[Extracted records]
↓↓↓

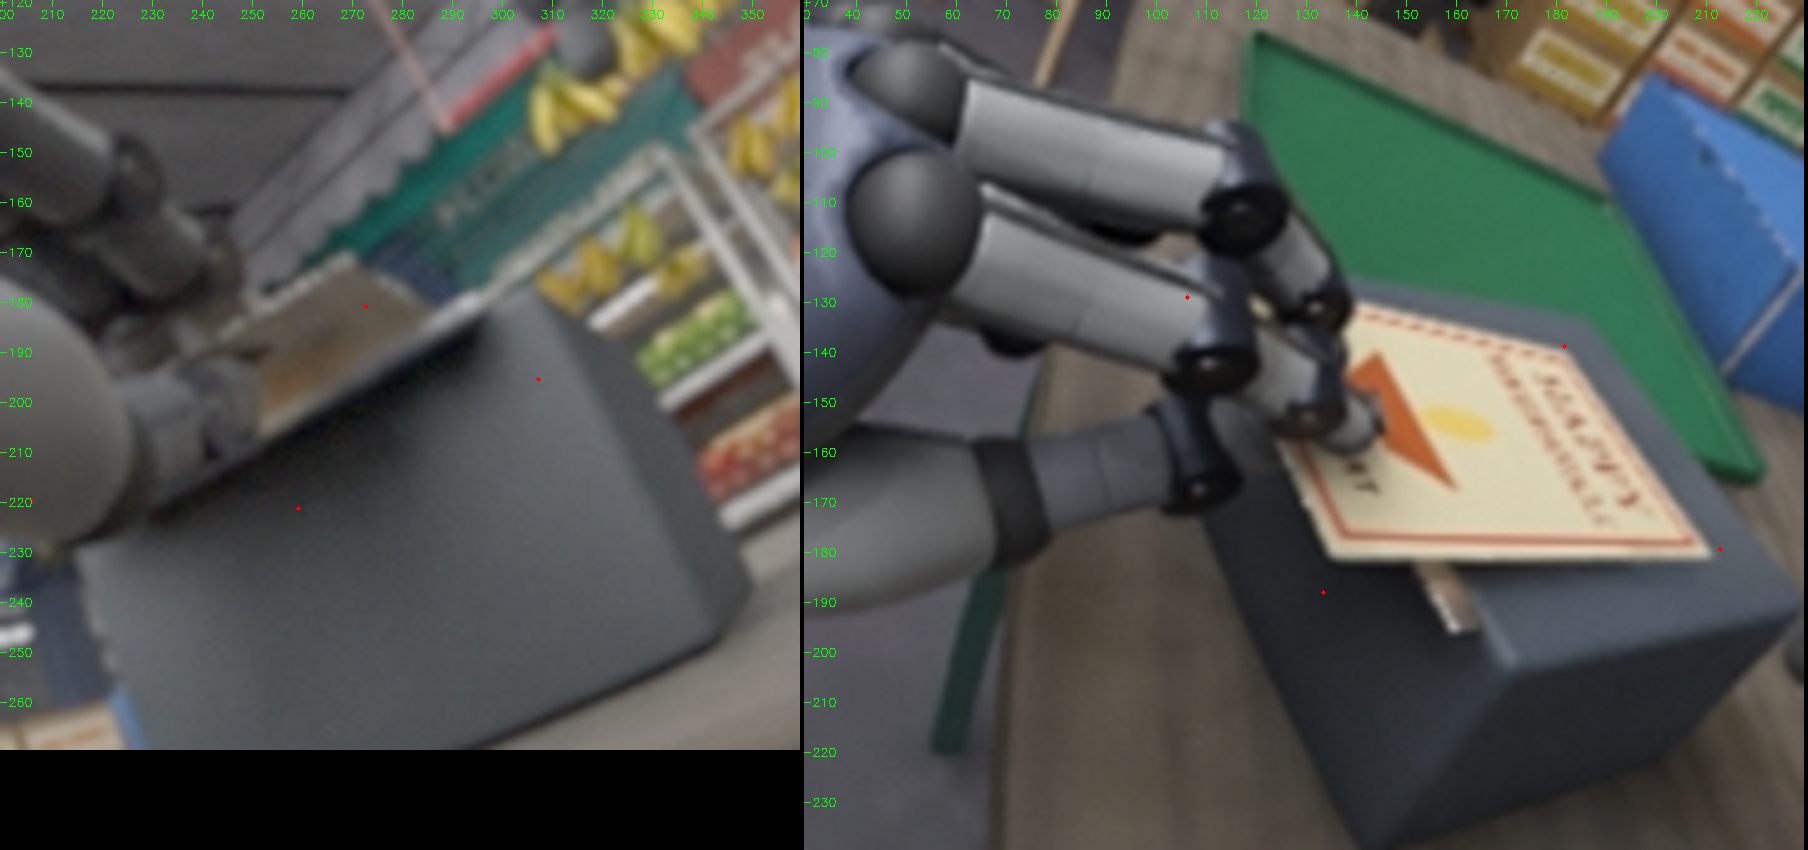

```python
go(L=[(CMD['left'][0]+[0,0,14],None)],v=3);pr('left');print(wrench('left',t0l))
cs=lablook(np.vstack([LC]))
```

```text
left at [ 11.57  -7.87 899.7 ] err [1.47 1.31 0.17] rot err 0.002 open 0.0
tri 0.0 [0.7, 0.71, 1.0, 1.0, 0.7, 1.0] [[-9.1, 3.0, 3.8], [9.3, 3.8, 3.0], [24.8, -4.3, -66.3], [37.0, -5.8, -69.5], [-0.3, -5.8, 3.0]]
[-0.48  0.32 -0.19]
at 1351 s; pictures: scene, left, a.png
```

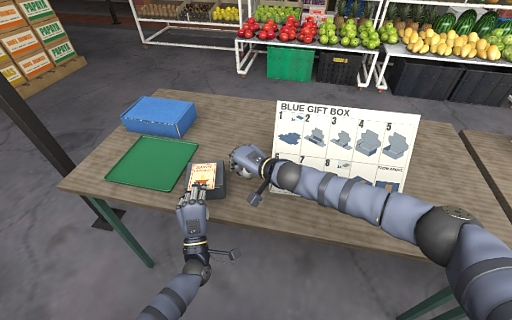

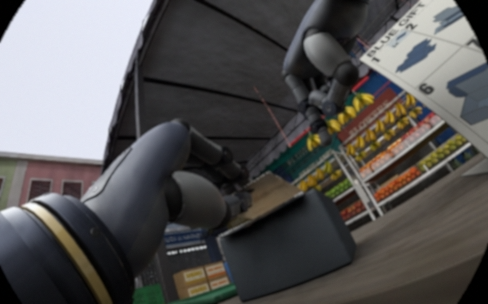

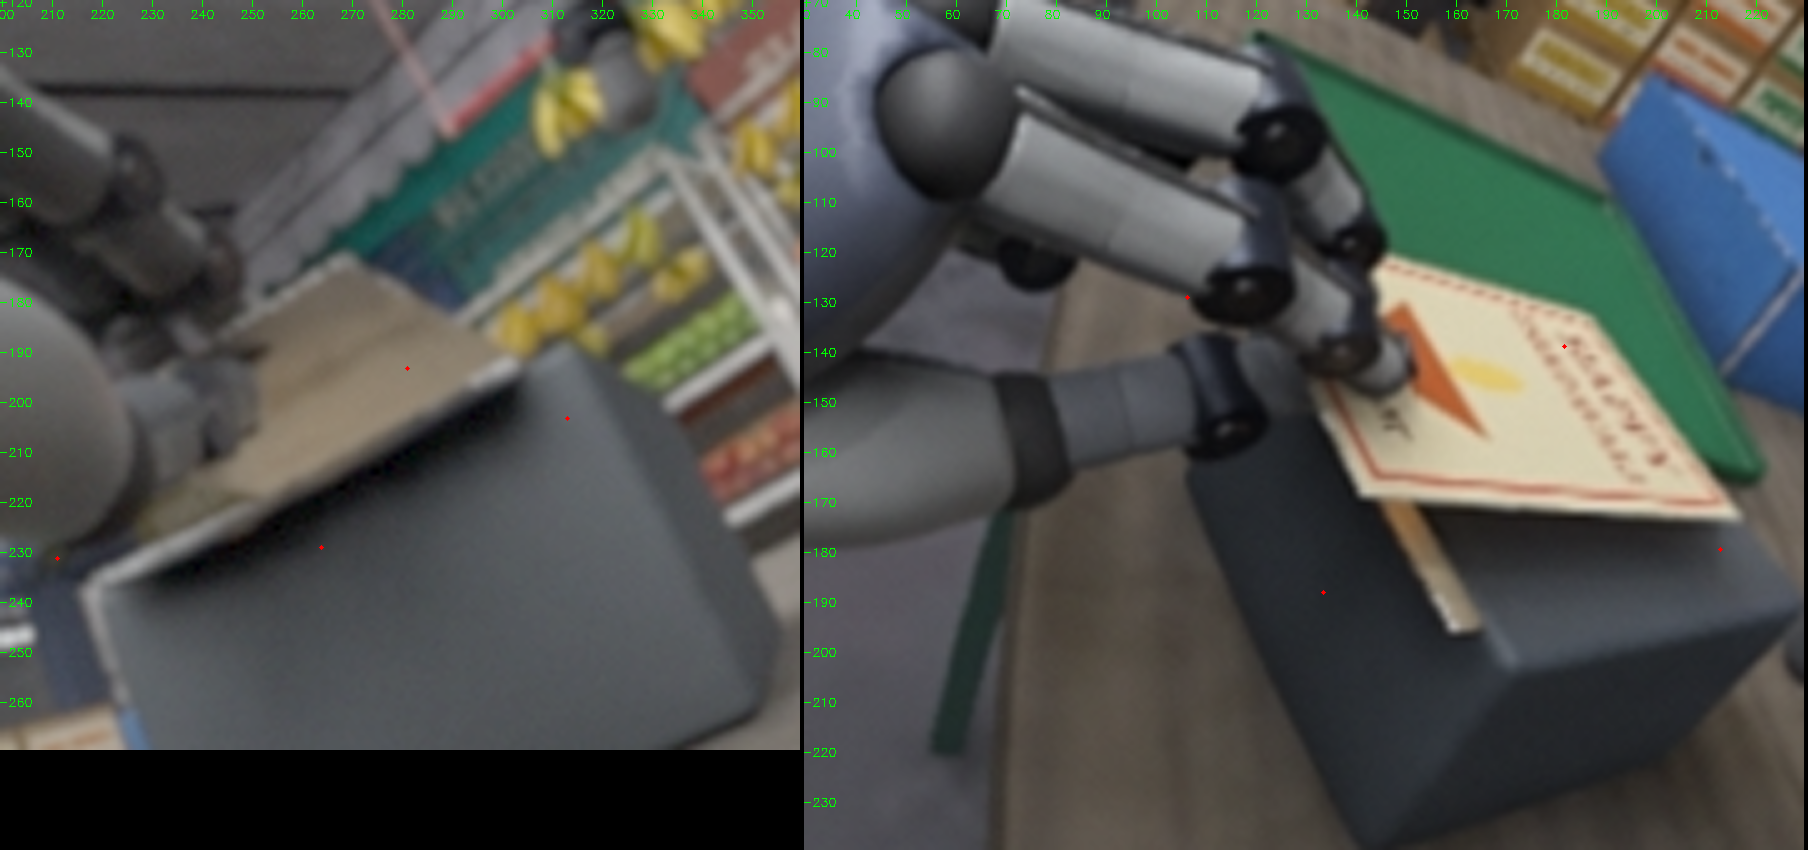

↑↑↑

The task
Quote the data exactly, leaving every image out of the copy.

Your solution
```python
go(L=[(CMD['left'][0]+[0,0,14],None)],v=3);pr('left');print(wrench('left',t0l))
cs=lablook(np.vstack([LC]))
```

```text
left at [ 11.57  -7.87 899.7 ] err [1.47 1.31 0.17] rot err 0.002 open 0.0
tri 0.0 [0.7, 0.71, 1.0, 1.0, 0.7, 1.0] [[-9.1, 3.0, 3.8], [9.3, 3.8, 3.0], [24.8, -4.3, -66.3], [37.0, -5.8, -69.5], [-0.3, -5.8, 3.0]]
[-0.48  0.32 -0.19]
at 1351 s; pictures: scene, left, a.png
```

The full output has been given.